Roundtable: Shifting Matter(s), Slippery Maps 2024

March 4, 2024, 3pm PT
University of Southern California THH 309K and Zoom
Shannon Mattern (University of Pennsylvania) and Annette Kim (USC)
We enjoyed a lovely conversation with Dr. Annette Kim and Dr. Shannon Mattern on this year’s Ethnographic Salon theme, shifting matter(s), slippery maps. This roundtable followed our student workshop earlier in the day. Watch the recorded event below.
Mapping is a technical, political, and imaginative practice. Extant critiques of the mapping imagination have noted the move from imperial forms of seeing to counter-mapping efforts to present the world anew (Crampton 2010, Mattern 2013). The latter follows an ethics and ontological politics that subverts the exclusionary, extractive, and unimaginative forms of map-making that feed into dominant economic, racial, and political regimes (Mattern 2015, Kim 2015, Peluso 1995, Morris and Voyce 2015). Building on this line of critique and the new horizons of map-making it inspires (e.g. Bond 2017, Fujikane 2021, Loften and Vaughan-Lee 2019, Chari 2017, and many more), we are interested in dwelling more slowly in the problem of form and shape shifting. How do we map phenomena, beings, and places that are in constant transformation? What aesthetic and epistemological questions might be generated by a mapping practice that is committed to changing form? And what kind of collective analytic resources might mapping in a studio context produce?

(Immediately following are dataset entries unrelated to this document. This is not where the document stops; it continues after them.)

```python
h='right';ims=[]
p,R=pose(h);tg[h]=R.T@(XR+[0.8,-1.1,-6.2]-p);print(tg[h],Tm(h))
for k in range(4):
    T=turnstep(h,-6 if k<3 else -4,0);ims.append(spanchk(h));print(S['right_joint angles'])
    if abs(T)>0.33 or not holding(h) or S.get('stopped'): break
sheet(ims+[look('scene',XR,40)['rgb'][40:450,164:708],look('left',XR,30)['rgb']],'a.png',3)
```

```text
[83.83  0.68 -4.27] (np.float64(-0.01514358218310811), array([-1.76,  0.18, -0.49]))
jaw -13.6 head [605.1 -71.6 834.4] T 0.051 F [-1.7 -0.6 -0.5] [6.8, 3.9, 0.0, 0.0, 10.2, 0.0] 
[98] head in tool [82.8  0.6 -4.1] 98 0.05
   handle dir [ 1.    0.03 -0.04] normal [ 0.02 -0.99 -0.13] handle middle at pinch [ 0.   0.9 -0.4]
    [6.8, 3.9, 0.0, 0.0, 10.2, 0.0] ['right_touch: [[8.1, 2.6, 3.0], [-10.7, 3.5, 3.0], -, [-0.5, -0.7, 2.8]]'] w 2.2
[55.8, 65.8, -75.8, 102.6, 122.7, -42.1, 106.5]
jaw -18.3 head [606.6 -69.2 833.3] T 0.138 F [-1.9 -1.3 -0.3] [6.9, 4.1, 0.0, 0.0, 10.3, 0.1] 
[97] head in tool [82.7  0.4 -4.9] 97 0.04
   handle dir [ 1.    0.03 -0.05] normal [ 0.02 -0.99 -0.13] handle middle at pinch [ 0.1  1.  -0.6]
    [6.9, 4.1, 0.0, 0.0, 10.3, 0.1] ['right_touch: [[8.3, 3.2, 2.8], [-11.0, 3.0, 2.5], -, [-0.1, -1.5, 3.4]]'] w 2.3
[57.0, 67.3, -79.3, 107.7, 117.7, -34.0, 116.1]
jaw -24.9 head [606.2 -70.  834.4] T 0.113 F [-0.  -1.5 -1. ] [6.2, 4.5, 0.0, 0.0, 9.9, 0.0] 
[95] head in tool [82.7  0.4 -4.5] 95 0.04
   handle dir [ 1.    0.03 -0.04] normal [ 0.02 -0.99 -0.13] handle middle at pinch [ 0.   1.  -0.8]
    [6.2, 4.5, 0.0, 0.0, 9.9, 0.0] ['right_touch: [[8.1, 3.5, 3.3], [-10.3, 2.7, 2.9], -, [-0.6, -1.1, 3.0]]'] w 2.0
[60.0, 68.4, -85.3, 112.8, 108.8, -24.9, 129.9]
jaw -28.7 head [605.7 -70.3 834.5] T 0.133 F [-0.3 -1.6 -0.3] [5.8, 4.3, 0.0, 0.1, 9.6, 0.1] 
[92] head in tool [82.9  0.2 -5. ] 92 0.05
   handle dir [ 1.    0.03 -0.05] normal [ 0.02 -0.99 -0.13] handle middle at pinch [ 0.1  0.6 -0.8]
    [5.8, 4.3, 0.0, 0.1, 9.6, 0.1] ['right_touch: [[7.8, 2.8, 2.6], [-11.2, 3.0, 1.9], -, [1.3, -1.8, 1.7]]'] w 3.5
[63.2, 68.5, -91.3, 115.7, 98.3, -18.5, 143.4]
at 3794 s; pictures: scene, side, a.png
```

This year’s Ethnographic Salon and roundtable were organized in coordination with the Center for Science, Technology and Public Life and form part of the Studio’s events in the context of the EMERGE collective.

Thank you also to Taller Agosto for their work on our beautiful 2024 Salon posters. They explained the process behind the images (which are actually video stills) featured in the posters:
“Después de casi un mes sin lluvia, la semana pasada volvieron los aguaceros a Bogotá. Pensando en las superficies difíciles de agarrar porque cambian, encontramos en los charcos de la calle formas que parecían islas flotantes de jabón y grasa. Ese día el agua nos dio muchísima alegría porque apagó los incendios que crecían descontrolados en los cerros que rodean la ciudad. El primer día que llovió fuimos muy felices, ahora no tanto porque los aguaceros son muy fuertes y duran horas. Es probable que lleguen las inundaciones.“
References
Sarah Bond, “How Is Digital Mapping Changing the Way We Visualize Racism and Segregation?” Forbes (October 20, 2017)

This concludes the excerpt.